Not only was Walter McIlhenny a distinguished Veteran of WWII, retired brigadier general and co-founder of the Marine Military Academy in Harlington, Texas, he was also a gourmet cook. He served as president of the McIlhenny company, which makes the world famous Tabasco sauce, from 1946-1985. He used to serve this chili to his Marine buddies at his home on Avery Island, Louisiana. The heat from this melt in your mouth chili sneaks up on you, the chili powder, cumin and Tabasco give it just the right balance, not too overpowering but enough to make you warm all over. Brown the beef in batches, you don't want to overcrowd your dutch oven and steam the meat. Remove the beef, then saute the onions and garlic with the spices long enough to allow them to release their oils and flavor. Add the water, chilies and beef, put the lid on and let your dutch oven work it's magic. I cooked this for 2 1/2 hours or until most of the liquid had reduced and the meat was falling apart tender. After browning the meat and onions over a full compliment of coals I moved them to a ring of 12 around the base of my 12 inch oven and covered the lid with 18-20 coals or enough to keep it at a steady simmer. After the first hour I completely changed out the coals with new ones and let it continue cooking for another 1 1/2 hours. The original recipe calls for 2 teaspoons of salt but you may want to cut back on the amount if you like it less salty. This is a terrific chili recipe, meaty, spicy and full of history. Everybody loved it and there was not a drop left in my dutch oven. Next time you're in the mood for a slow cooked, flavorful, warming stew, give this one a try, it's five stars all the way.
Walter McIlhenny's Chili
1/4 cup vegetable oil
3 pounds lean beef chuck, well trimmed and cut into 1-inch cubes
1 cup chopped onion
3 cloves garlic, minced
3 tablespoons chili powder
2 teaspoons ground cumin
2 teaspoons salt or to taste
2 teaspoons Original TABASCO brand Pepper Sauce
3 cups water
1 (4-ounce) can chopped green chilies, drained
Hot cooked rice
Shredded cheese, chopped onion and sour cream (optional)

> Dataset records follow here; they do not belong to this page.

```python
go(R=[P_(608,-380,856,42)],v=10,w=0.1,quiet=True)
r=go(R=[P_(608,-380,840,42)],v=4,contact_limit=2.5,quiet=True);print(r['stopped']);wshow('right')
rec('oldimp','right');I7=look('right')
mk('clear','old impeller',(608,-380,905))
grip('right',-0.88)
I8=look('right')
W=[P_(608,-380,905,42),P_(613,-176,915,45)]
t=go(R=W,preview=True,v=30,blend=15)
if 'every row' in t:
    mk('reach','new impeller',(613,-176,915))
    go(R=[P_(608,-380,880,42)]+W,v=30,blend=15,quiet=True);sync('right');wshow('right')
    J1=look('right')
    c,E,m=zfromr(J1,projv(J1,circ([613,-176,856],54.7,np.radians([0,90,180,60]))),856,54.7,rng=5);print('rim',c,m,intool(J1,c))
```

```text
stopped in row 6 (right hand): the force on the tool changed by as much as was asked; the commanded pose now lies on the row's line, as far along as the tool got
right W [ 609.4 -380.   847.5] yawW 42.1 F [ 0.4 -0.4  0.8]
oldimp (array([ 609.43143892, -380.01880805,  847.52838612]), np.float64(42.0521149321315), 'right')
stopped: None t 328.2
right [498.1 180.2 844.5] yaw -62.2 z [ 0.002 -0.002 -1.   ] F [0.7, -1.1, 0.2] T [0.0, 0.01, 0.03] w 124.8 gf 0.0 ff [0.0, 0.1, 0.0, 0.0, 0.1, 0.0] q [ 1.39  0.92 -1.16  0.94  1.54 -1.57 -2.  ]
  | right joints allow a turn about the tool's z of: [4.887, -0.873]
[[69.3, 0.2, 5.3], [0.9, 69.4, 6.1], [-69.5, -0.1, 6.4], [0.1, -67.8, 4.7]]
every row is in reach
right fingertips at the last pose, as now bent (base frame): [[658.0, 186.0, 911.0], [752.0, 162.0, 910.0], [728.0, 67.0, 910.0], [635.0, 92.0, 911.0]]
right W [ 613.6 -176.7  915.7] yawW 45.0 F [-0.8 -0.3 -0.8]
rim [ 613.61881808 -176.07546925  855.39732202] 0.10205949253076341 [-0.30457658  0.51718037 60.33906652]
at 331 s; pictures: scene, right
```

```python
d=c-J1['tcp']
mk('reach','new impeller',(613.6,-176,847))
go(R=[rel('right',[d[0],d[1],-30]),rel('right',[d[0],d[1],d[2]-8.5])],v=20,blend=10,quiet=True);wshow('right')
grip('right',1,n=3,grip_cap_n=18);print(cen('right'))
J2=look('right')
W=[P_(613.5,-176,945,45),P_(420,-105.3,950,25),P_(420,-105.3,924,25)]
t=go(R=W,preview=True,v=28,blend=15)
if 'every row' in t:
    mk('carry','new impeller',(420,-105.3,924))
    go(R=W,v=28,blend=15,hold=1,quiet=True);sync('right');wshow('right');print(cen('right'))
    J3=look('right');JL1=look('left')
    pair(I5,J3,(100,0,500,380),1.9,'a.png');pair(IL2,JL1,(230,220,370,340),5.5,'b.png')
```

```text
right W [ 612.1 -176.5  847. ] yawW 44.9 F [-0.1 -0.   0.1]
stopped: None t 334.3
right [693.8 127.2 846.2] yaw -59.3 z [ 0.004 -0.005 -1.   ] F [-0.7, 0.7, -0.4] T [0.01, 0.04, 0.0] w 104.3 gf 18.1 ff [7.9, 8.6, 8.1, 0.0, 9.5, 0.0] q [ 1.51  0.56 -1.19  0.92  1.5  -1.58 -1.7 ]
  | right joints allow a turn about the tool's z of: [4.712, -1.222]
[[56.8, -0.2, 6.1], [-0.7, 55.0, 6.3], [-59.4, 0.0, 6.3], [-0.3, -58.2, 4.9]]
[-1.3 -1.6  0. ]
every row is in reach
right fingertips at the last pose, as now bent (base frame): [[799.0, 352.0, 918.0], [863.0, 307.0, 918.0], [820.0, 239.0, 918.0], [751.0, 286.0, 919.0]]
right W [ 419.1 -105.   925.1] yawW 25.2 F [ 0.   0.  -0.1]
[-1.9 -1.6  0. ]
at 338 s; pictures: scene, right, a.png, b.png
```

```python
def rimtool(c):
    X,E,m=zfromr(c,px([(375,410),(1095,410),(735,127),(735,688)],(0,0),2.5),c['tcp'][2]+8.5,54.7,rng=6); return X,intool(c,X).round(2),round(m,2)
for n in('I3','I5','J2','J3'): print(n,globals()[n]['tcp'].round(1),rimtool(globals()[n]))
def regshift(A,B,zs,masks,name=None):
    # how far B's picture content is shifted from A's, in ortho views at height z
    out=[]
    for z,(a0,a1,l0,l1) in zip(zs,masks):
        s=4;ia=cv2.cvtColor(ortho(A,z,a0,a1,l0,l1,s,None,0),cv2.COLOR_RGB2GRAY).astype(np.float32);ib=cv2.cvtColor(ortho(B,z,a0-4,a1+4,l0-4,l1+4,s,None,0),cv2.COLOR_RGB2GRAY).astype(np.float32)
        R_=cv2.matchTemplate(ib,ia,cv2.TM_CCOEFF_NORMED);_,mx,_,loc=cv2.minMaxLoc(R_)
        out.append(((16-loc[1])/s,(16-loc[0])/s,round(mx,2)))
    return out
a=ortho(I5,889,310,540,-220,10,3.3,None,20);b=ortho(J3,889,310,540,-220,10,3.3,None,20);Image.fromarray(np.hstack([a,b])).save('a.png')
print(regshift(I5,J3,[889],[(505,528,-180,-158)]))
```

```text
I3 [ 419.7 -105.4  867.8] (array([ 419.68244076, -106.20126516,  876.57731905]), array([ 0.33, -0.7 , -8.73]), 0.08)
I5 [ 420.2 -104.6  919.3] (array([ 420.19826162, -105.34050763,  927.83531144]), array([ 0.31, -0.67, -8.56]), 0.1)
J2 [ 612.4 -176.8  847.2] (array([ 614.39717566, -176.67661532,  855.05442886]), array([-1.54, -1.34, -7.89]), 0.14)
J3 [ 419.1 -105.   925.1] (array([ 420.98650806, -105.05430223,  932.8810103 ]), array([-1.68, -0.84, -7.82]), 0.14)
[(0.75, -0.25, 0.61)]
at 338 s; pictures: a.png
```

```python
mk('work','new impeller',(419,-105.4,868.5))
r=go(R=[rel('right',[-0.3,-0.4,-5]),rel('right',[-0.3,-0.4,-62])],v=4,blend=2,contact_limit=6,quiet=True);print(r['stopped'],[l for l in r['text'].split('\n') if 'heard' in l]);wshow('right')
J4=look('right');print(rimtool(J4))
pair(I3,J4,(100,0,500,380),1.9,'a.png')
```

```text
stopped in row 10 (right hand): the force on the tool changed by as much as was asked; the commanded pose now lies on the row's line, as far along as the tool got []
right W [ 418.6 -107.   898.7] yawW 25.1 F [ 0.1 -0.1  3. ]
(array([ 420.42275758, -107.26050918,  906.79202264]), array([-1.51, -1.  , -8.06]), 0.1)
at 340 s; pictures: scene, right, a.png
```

Heat oil over a full spread of coals in a 12 inch dutch oven. Add beef 1/3 at a time and cook until browned on all sides; remove from pan and set aside.
Add onion and garlic to dutch oven and cook 5 minutes or until tender, stirring frequently. Stir in chili powder, cumin, salt and Tabasco Sauce; cook 1 minute.
Add water, chilies and browned meat and bring to a simmer. Cover and simmer for 2 to 2 1/2 hours or until beef is tender.
Serve over rice and top with cheese, onion and sour cream, if desired. Serves 4-6.